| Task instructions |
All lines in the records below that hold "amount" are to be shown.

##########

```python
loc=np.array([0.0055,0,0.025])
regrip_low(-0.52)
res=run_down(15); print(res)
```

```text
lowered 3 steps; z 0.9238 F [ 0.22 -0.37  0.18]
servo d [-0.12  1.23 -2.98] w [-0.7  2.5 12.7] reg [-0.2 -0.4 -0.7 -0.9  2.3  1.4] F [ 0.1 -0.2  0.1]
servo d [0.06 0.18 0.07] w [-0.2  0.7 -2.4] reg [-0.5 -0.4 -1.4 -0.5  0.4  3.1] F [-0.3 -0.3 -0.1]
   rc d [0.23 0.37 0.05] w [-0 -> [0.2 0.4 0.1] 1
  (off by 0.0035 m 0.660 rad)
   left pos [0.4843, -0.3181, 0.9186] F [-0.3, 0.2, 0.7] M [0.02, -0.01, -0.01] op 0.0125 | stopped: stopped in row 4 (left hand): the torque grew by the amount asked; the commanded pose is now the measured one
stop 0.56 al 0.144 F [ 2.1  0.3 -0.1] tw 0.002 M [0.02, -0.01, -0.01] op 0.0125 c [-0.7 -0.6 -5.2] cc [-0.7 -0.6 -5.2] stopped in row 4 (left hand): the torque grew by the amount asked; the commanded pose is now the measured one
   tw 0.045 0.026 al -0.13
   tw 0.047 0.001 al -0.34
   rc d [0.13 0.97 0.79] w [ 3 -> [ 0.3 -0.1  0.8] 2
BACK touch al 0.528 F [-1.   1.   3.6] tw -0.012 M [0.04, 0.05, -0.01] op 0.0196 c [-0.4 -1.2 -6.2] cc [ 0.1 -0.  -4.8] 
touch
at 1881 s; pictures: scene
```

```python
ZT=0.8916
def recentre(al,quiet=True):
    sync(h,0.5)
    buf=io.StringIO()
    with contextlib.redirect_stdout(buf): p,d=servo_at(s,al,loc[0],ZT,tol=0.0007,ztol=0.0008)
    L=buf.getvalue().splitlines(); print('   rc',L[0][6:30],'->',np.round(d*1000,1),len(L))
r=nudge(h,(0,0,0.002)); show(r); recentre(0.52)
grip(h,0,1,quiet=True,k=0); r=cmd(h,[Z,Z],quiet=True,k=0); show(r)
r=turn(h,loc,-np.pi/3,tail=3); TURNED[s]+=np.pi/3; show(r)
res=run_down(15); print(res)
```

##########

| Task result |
   left pos [0.4843, -0.3181, 0.9186] F [-0.3, 0.2, 0.7] M [0.02, -0.01, -0.01] op 0.0125 | stopped: stopped in row 4 (left hand): the torque grew by the amount asked; the commanded pose is now the measured one
stop 0.56 al 0.144 F [ 2.1  0.3 -0.1] tw 0.002 M [0.02, -0.01, -0.01] op 0.0125 c [-0.7 -0.6 -5.2] cc [-0.7 -0.6 -5.2] stopped in row 4 (left hand): the torque grew by the amount asked; the commanded pose is now the measured one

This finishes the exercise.